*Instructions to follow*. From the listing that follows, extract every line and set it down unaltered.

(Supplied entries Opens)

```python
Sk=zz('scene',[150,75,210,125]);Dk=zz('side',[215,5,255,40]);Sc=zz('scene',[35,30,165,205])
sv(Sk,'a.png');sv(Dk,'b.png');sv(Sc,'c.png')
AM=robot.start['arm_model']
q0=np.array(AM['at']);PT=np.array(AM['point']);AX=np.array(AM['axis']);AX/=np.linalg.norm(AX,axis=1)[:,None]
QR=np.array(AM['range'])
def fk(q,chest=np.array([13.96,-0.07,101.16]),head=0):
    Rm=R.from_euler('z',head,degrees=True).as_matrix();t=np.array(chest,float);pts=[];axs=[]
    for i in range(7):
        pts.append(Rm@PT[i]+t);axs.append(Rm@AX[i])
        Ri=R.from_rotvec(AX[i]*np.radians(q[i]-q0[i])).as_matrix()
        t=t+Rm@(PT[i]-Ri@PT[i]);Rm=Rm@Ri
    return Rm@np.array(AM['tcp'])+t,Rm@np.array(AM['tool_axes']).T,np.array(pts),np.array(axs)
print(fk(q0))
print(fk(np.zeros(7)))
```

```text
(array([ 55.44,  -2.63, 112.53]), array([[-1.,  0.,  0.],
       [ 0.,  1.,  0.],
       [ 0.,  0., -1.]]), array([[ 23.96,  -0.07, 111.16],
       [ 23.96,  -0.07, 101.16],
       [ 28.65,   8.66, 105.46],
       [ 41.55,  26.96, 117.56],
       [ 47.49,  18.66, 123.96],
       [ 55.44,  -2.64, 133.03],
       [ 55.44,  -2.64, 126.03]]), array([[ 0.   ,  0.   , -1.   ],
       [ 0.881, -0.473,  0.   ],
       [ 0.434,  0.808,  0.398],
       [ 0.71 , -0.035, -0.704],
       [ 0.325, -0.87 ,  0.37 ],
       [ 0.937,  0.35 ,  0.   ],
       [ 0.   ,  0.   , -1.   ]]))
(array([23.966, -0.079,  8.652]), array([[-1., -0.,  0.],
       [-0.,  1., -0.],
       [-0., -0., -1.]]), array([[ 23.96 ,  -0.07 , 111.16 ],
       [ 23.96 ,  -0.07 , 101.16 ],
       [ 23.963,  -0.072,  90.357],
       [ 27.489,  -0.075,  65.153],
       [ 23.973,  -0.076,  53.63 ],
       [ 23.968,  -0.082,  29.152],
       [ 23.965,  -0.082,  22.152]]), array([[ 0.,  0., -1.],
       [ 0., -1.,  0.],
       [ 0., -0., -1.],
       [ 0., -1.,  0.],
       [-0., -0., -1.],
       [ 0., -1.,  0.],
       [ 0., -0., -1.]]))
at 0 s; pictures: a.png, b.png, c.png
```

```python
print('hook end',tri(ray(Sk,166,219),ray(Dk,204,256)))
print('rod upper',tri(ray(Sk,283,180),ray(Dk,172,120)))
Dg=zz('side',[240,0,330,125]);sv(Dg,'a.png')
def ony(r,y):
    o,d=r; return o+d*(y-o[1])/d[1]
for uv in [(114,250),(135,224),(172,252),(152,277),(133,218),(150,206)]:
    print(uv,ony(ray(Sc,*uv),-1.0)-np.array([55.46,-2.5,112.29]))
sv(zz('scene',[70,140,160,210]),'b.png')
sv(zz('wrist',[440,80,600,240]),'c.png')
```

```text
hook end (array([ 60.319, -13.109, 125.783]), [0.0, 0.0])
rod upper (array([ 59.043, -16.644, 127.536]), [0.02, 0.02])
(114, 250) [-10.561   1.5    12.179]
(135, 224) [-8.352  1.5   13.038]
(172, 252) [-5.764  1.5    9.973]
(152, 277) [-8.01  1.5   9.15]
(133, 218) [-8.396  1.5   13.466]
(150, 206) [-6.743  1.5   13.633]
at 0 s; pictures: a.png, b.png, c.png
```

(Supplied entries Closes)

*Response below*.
```python
Sk=zz('scene',[150,75,210,125]);Dk=zz('side',[215,5,255,40]);Sc=zz('scene',[35,30,165,205])
sv(Sk,'a.png');sv(Dk,'b.png');sv(Sc,'c.png')
AM=robot.start['arm_model']
q0=np.array(AM['at']);PT=np.array(AM['point']);AX=np.array(AM['axis']);AX/=np.linalg.norm(AX,axis=1)[:,None]
QR=np.array(AM['range'])
def fk(q,chest=np.array([13.96,-0.07,101.16]),head=0):
    Rm=R.from_euler('z',head,degrees=True).as_matrix();t=np.array(chest,float);pts=[];axs=[]
    for i in range(7):
        pts.append(Rm@PT[i]+t);axs.append(Rm@AX[i])
        Ri=R.from_rotvec(AX[i]*np.radians(q[i]-q0[i])).as_matrix()
        t=t+Rm@(PT[i]-Ri@PT[i]);Rm=Rm@Ri
    return Rm@np.array(AM['tcp'])+t,Rm@np.array(AM['tool_axes']).T,np.array(pts),np.array(axs)
print(fk(q0))
print(fk(np.zeros(7)))
```

```text
(array([ 55.44,  -2.63, 112.53]), array([[-1.,  0.,  0.],
       [ 0.,  1.,  0.],
       [ 0.,  0., -1.]]), array([[ 23.96,  -0.07, 111.16],
       [ 23.96,  -0.07, 101.16],
       [ 28.65,   8.66, 105.46],
       [ 41.55,  26.96, 117.56],
       [ 47.49,  18.66, 123.96],
       [ 55.44,  -2.64, 133.03],
       [ 55.44,  -2.64, 126.03]]), array([[ 0.   ,  0.   , -1.   ],
       [ 0.881, -0.473,  0.   ],
       [ 0.434,  0.808,  0.398],
       [ 0.71 , -0.035, -0.704],
       [ 0.325, -0.87 ,  0.37 ],
       [ 0.937,  0.35 ,  0.   ],
       [ 0.   ,  0.   , -1.   ]]))
(array([23.966, -0.079,  8.652]), array([[-1., -0.,  0.],
       [-0.,  1., -0.],
       [-0., -0., -1.]]), array([[ 23.96 ,  -0.07 , 111.16 ],
       [ 23.96 ,  -0.07 , 101.16 ],
       [ 23.963,  -0.072,  90.357],
       [ 27.489,  -0.075,  65.153],
       [ 23.973,  -0.076,  53.63 ],
       [ 23.968,  -0.082,  29.152],
       [ 23.965,  -0.082,  22.152]]), array([[ 0.,  0., -1.],
       [ 0., -1.,  0.],
       [ 0., -0., -1.],
       [ 0., -1.,  0.],
       [-0., -0., -1.],
       [ 0., -1.,  0.],
       [ 0., -0., -1.]]))
at 0 s; pictures: a.png, b.png, c.png
```

```python
print('hook end',tri(ray(Sk,166,219),ray(Dk,204,256)))
print('rod upper',tri(ray(Sk,283,180),ray(Dk,172,120)))
Dg=zz('side',[240,0,330,125]);sv(Dg,'a.png')
def ony(r,y):
    o,d=r; return o+d*(y-o[1])/d[1]
for uv in [(114,250),(135,224),(172,252),(152,277),(133,218),(150,206)]:
    print(uv,ony(ray(Sc,*uv),-1.0)-np.array([55.46,-2.5,112.29]))
sv(zz('scene',[70,140,160,210]),'b.png')
sv(zz('wrist',[440,80,600,240]),'c.png')
```

```text
hook end (array([ 60.319, -13.109, 125.783]), [0.0, 0.0])
rod upper (array([ 59.043, -16.644, 127.536]), [0.02, 0.02])
(114, 250) [-10.561   1.5    12.179]
(135, 224) [-8.352  1.5   13.038]
(172, 252) [-5.764  1.5    9.973]
(152, 277) [-8.01  1.5   9.15]
(133, 218) [-8.396  1.5   13.466]
(150, 206) [-6.743  1.5   13.633]
at 0 s; pictures: a.png, b.png, c.png
```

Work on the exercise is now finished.